All compilers do anyways is translate from one language specification to another. There's nothing magical about Rust or any specific architecture target. The compiler of a "memory safe" language like Rust could easily output assembly with severe issues in the presence of a compiler bug. There's no difference between compiling to assembly vs. C in that regard.
For one, signed integer overflow is allowed and well-defined in Rust (the result simply wraps around in release builds), while it's Undefined Behavior in C. This means that the LLVM IR emitted by the Rust compiler for signed integer arithmetic can't be directly translated into the analogous C code, because that would change the semantics of the program. There are ways around this and other issues, but they aren't necessarily simple, efficient, and portable all at once.

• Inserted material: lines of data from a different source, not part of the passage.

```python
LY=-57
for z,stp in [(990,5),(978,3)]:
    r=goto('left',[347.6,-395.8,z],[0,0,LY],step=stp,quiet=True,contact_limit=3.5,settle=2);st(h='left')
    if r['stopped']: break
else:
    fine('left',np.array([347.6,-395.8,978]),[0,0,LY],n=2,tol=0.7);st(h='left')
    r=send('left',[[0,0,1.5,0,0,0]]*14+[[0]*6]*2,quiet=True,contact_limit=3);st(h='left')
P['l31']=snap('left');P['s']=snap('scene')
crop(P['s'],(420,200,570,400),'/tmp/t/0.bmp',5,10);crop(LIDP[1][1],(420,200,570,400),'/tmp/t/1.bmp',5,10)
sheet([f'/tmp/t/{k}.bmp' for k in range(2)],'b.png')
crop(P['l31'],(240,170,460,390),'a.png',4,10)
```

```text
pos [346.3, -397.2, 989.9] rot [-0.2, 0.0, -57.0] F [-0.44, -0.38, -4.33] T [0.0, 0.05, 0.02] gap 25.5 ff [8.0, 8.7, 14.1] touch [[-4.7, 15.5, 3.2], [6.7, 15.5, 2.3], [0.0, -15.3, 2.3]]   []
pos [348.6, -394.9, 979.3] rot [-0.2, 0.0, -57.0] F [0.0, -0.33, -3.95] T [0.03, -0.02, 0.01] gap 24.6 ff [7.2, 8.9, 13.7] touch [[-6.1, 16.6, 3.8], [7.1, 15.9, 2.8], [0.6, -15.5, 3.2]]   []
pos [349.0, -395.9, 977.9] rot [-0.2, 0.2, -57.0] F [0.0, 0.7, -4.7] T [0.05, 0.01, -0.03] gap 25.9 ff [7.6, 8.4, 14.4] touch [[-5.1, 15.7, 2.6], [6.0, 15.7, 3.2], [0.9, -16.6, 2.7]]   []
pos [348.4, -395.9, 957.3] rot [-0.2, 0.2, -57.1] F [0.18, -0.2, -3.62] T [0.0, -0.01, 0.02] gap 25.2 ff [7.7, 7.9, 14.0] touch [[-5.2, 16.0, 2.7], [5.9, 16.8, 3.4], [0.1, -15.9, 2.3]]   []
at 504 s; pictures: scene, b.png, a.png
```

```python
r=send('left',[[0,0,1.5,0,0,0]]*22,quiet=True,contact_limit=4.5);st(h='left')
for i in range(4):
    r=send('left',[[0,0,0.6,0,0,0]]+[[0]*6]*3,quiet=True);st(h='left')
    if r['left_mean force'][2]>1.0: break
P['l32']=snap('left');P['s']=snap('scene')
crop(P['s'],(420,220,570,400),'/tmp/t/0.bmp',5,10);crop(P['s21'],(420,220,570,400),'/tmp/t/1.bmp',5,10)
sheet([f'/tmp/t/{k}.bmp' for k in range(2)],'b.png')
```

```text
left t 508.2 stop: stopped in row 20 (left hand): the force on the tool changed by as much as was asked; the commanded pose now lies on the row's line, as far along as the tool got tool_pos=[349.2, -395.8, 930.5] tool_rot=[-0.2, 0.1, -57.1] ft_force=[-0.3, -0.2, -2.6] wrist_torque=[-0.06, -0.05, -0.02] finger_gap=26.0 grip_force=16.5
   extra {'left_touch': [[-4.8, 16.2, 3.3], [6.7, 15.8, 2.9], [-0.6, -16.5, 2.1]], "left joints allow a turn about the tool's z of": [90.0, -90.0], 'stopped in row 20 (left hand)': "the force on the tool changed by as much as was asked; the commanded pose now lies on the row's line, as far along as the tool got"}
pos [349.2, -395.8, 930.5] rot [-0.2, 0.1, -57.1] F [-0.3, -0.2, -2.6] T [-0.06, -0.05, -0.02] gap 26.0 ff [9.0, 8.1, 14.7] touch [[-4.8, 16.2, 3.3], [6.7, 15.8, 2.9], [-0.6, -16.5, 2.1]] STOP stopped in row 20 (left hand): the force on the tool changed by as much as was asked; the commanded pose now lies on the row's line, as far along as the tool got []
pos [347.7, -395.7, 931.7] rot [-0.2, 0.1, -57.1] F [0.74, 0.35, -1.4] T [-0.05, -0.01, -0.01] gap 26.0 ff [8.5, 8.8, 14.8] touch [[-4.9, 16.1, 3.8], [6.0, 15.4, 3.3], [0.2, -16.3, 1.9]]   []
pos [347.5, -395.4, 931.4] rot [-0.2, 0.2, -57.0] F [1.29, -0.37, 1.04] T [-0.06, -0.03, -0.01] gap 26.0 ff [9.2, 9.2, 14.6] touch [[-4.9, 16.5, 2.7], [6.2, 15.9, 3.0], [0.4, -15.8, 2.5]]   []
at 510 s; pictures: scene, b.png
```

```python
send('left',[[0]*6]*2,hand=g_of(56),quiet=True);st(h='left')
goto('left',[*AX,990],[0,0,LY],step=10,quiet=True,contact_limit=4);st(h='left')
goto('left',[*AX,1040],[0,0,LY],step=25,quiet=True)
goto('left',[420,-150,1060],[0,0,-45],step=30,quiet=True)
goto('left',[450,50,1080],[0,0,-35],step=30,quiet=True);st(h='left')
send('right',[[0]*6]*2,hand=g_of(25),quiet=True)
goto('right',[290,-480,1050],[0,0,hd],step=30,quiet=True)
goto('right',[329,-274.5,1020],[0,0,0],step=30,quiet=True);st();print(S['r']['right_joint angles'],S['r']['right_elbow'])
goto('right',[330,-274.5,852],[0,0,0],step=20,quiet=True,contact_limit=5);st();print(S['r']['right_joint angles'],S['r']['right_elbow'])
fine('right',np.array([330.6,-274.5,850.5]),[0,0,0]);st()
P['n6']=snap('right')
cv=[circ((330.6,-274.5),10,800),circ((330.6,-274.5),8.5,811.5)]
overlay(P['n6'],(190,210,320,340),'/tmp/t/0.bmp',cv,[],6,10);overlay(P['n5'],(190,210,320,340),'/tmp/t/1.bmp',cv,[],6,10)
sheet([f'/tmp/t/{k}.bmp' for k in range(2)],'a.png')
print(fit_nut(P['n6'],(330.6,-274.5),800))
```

You guys seem to be assuming transpiling to C means it must produce C that DTRT on any random C compiler invoked any which way on the other side, where UB is some huge possibility space.
There's nothing preventing it from being some specific invocation of a narrow set of compilers like gcc-only of some specific version range with a set of flags configuring the UB to match what's required. UB doesn't mean non-deterministic, it's simply undefined by the standard and generally defined by the implementation (and often something you can influence w/cli flags).
> You guys seem to be assuming transpiling to C means it must produce C that DTRT on any random C compiler invoked any which way on the other side, where UB is some huge possibility space.
Yes, that's exactly what "translating to C" means – as opposed to "translating to the very specific C-dialect spoken by gcc 10.9.3 with patches X, Y, and Z, running on an AMD Zen 4 under Debian 12.1 with glibc 2.38, invoked with flags -O0 -g1 -no-X -with-Y -foo -blah -blub...", and may the gods have mercy if you change any of this!
The gigantic difference is that assembly language has extremely simple semantics, while C has very complex semantics. Similarly, assembler output is quite predictable, while C compilers are anything but. So the level of match between the Rust code and the machine code you'll get from a Rust-to-assembly compiler will be much, much easier to understand than the match you'll get between the Rust code and the machine code produced by a C compiler compiling C code output by a Rust-to-C transpiler.